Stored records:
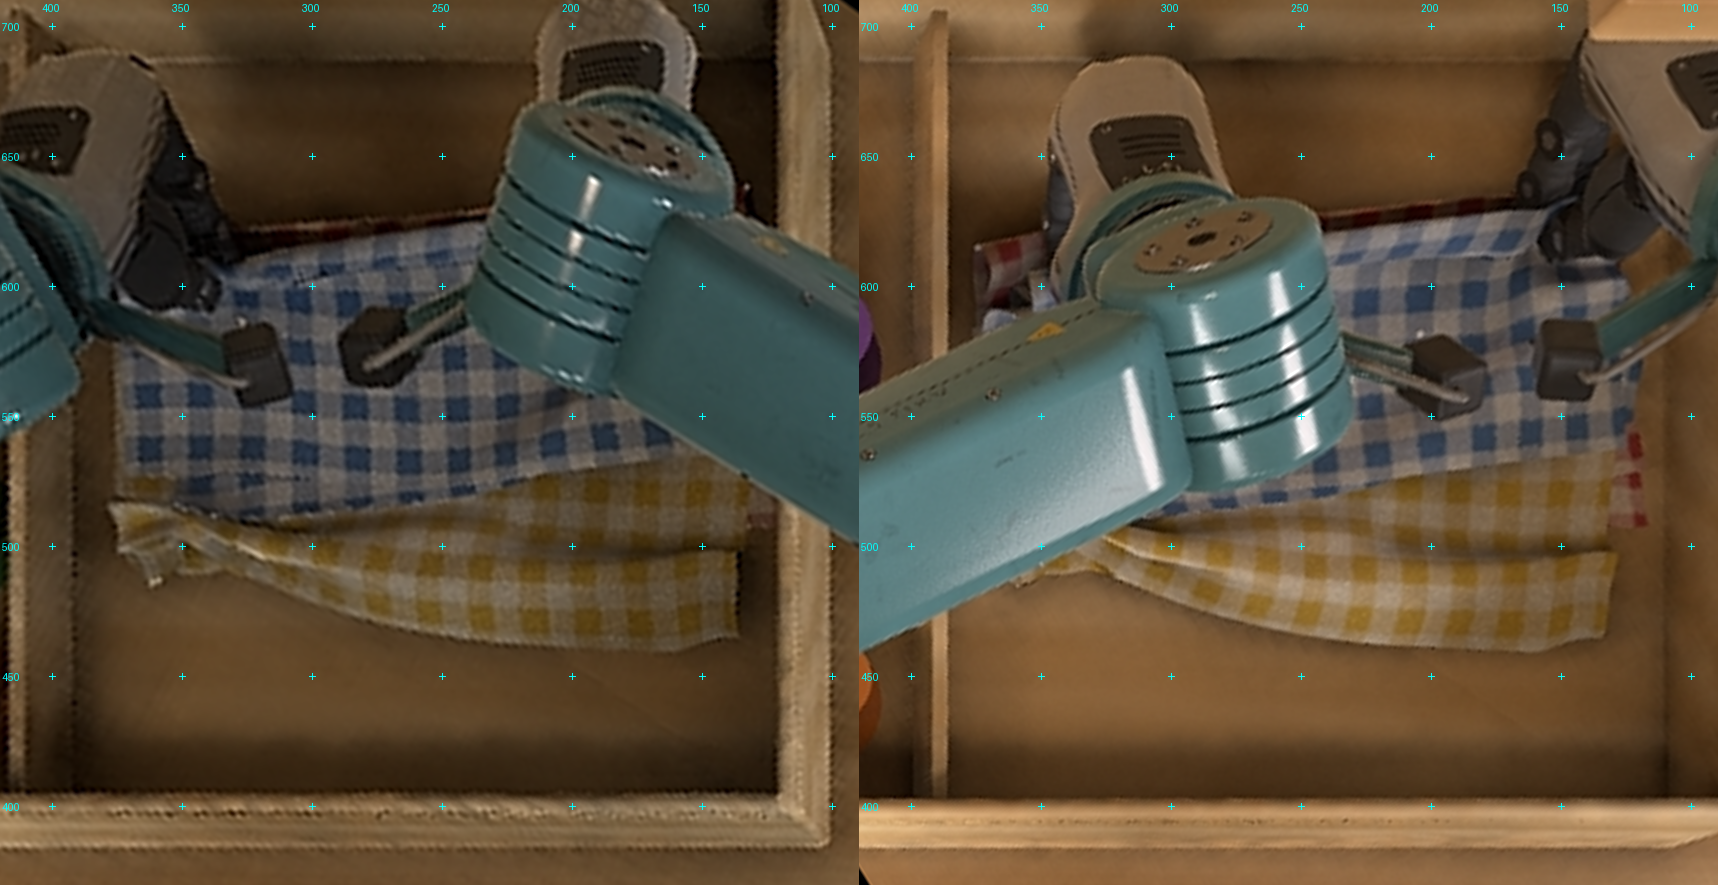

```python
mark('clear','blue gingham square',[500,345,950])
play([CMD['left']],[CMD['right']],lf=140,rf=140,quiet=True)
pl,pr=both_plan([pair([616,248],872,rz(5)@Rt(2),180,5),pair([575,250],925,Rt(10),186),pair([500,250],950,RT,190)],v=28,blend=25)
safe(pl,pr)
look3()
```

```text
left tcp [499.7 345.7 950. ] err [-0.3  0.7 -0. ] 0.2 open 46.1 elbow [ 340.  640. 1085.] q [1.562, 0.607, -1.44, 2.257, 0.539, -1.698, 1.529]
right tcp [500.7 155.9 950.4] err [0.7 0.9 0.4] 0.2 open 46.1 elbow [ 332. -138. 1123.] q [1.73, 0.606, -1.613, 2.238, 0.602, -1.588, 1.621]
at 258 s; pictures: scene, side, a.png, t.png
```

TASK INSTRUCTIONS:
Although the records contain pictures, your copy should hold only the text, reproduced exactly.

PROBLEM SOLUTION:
```python
mark('clear','blue gingham square',[500,345,950])
play([CMD['left']],[CMD['right']],lf=140,rf=140,quiet=True)
pl,pr=both_plan([pair([616,248],872,rz(5)@Rt(2),180,5),pair([575,250],925,Rt(10),186),pair([500,250],950,RT,190)],v=28,blend=25)
safe(pl,pr)
look3()
```

```text
left tcp [499.7 345.7 950. ] err [-0.3  0.7 -0. ] 0.2 open 46.1 elbow [ 340.  640. 1085.] q [1.562, 0.607, -1.44, 2.257, 0.539, -1.698, 1.529]
right tcp [500.7 155.9 950.4] err [0.7 0.9 0.4] 0.2 open 46.1 elbow [ 332. -138. 1123.] q [1.73, 0.606, -1.613, 2.238, 0.602, -1.588, 1.621]
at 258 s; pictures: scene, side, a.png, t.png
```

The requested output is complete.